Сказания о Руси изначальной - страница 8

Шрифт
Интервал


– Бог покарал виновника наших несчастий. Болтливость злодея помогла нам.

Пепелюга, смеясь, говорил в московских харчевнях о Полонеи, как о дурочке в монастыре. Об этом узнал к счастью Микула.

Разве я могла, сыночек, отдать тебя в руки палачей?! Я бы их всех отравила, если бы они покушались на твою жизнь. Взяла бы грех на душу. Спаси меня, Бог!

Хорошо, что я встретилась тайно с Микулой. Договорились с ним, что он тебе пособит. Монахи, псы Пепелюги, повели тебя на казнь в слепом мщении, зная, что ты безоружный.

Спешите, сын и Микула, я всё знаю, вам предстоит долгая дорога, чтобы успокоить сердце астраханского воеводы. Полонея здорова. Это я научила её изображать помешанную, чтобы монахи не причинили ей зла.

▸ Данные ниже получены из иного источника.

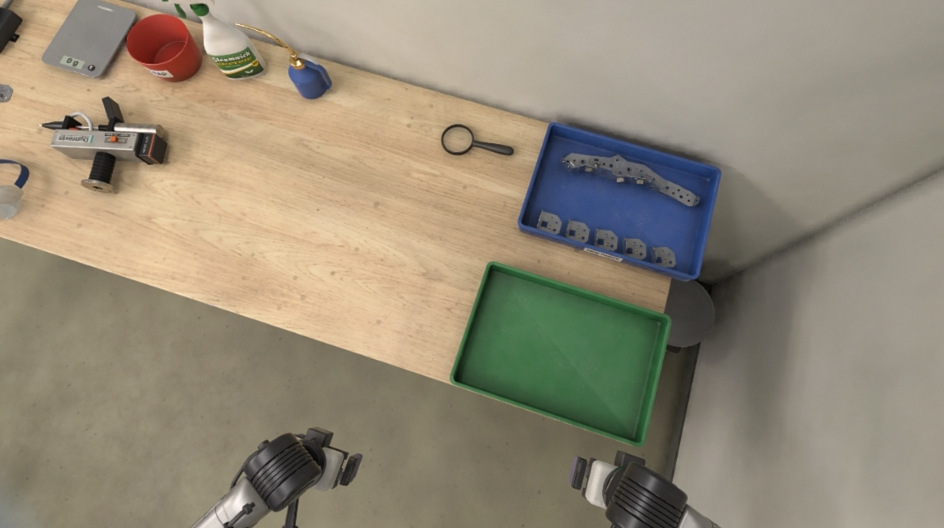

– Идите, – игуменья улыбнулась, – теперь у меня появились новые силы служить Господу. Не забывай, сынок, что у тебя есть мать Верея, так меня звали в мирской жизни.


Святая книга


Морозный воздух колыхнулся от звона колоколов. Построенная на взгорье холодная деревянная шатровая церковь по благословенной грамоте, полученной из Вологды, услаждала крестьян своим видом.

– Радуйся, Благодатная! Господь с Тобою; благословенна Ты между женами… Ты обрела благодать у Бога…

С возведением храма Пресвятой Богородицы рядом с деревней жизнь прихожан оживилась. Да не всё было в ладу сердечном от тревожного времени.

Протопоп Бреслав с гневом говорил:

– Разве можно подымать Русское вселенное царство на кострах, сжигая христиан по их отчаянью, и добровольно предавать мучениям и страданиям за старую веру! Позабыли по ожесточению и упрямству обряды древности! В рукописных книгах славян и греков нет оплошек. А то, что греки затеряли веру, сам Никон, имя которого не упоминаем ныне в церкви, не отрицал.

Из-за турецкого рабства твердыни и добрых нравов у греков не стало. Их книги печатают иезуиты, папство и лютеранство и потешается над их простодушием. А наши служебники сведены с древнегреческого до взятия Царьграда, в них истая вера!

– Отец, я преклоняюсь пред вашей бестрепетностью! – кивал Есеня, молодой певчий дьяк.

– Сын мой, тебе вверяется тяжкое испытание. Сыскать старопечатные книги: служебник, устав, псалтырь, евангелие, – голос Бреслава зычно гремел в трапезной.

Неистово плясало пламя свечей. По всему периметру трапезной стояли, врубленные в стены, лавки-воронцы.